Madrid voters hand sweeping win to Sanchez’s biggest critic

Bloomberg

Isabel Diaz Ayuso, Madrid’s combative conservative leader, won a second term as regional president, cementing her position as Prime Minister Pedro Sanchez’s most powerful critic.
Ayuso’s People’s Party claimed 65 seats in the vote, more than doubling its representation in the regional assembly, with Sanchez’s Socialists getting 24 and falling to third place in number of votes behind a rival left-wing group. Ciudadanos, Ayuso’s center-right rival and former coalition partner, was wiped out.
Since being plucked from relative obscurity to run Spain’s most important region, Ayuso has won popularity with her
unapologetically hardline rhetoric, by consistently attacking Sanchez and by challenging the European consensus on restrictions to movement and economic activity during the pandemic.
“Freedom has won in Madrid, once again,” Ayuso said, speaking from a balcony at her party’s headquarters to scores of supporters. “A new chapter starts today in the history of Spain.”
Amid the resurgence in Spanish nationalism that followed Catalonia’s failed bid for independence, Ayuso has captured the imagination of one half of a divided society as a counterpoint to Sanchez. Where the prime minister has earned brickbats from many conservatives for his willingness to cut deals with Catalan separatists, Ayuso has taken a big step towards reuniting the fragmented right-wing vote.
Ciudadanos has split the conservative electorate since its emergence as a political force in 2015 and its elimination from the regional assembly could signal a broader shift that would make the PP a more serious threat to Sanchez at a national level. The party’s main competitor for conservative votes is now the far-right group Vox, which added one seat in Madrid to claim 13.
“Polls have granted Ayuso a great result and, what’s more, a great responsibility,” Sanchez tweeted. “Congratulations.”
Vox’s leader, Santiago Abascal, also welcomed Ayuso’s “great” result while celebrating what he defined as a big defeat for Sanchez. Ayuso is just short of an outright majority so will need some form of support from Vox to govern.
Among opposition parties, the Socialists lost 13 of their 37 seats to finish with the same number as Mas Madrid while the far-left group Unidas Podemos is set for 10, three more than in 2019. The Socialists recorded their worst ever result in regional elections in Madrid.
Podemos’s founder, Pablo Iglesias, had stepped down as deputy prime minister in Sanchez’s coalition to head the party’s campaign in Madrid
and he announced his withdrawal from politics following the result.
Iglesias said he has become a scapegoat and that his presence no longer helps his party. He had already handed over the relationship between Podemos and the Socialists in the central government’s coaltion party to Yolanda Diaz, the labour minister, and reaffirmed that he sees her leading the party.

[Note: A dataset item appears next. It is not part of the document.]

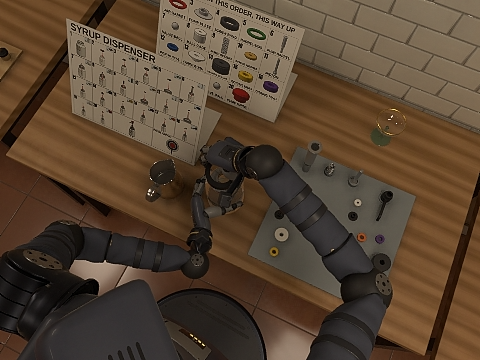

The verdict from voters in the capital will also bolster Ayuso within her own party, where other regional leaders have at times been uneasy about her brash positions and her flirtation with Vox.
While Ayuso has eclipsed the PP’s national leader, Pablo Casado, it’s still difficult to see her replacing him at the head of the party so that she can take on Sanchez directly. The fiery
rhetoric that plays well in the capital goes down badly in other parts of the country, especially in Catalonia.
One of her predecessors as Madrid president, Esperanza Aguirre, tried and failed to make the jump to PP leader more than a decade ago. The PP has governed Madrid since 1995.
As Spain was battered by the coronavirus, Ayuso and Sanchez clashed over how best to tackle the infections. The prime minister was pushing for firmer restrictions on activity whereas Ayuso, taking advantage of Spain’s devolved structure, insisted on keeping hospitality and shops open, despite the capital suffering the worst death toll of any city in Europe. Voters repaid her commitment to keeping the economy afloat.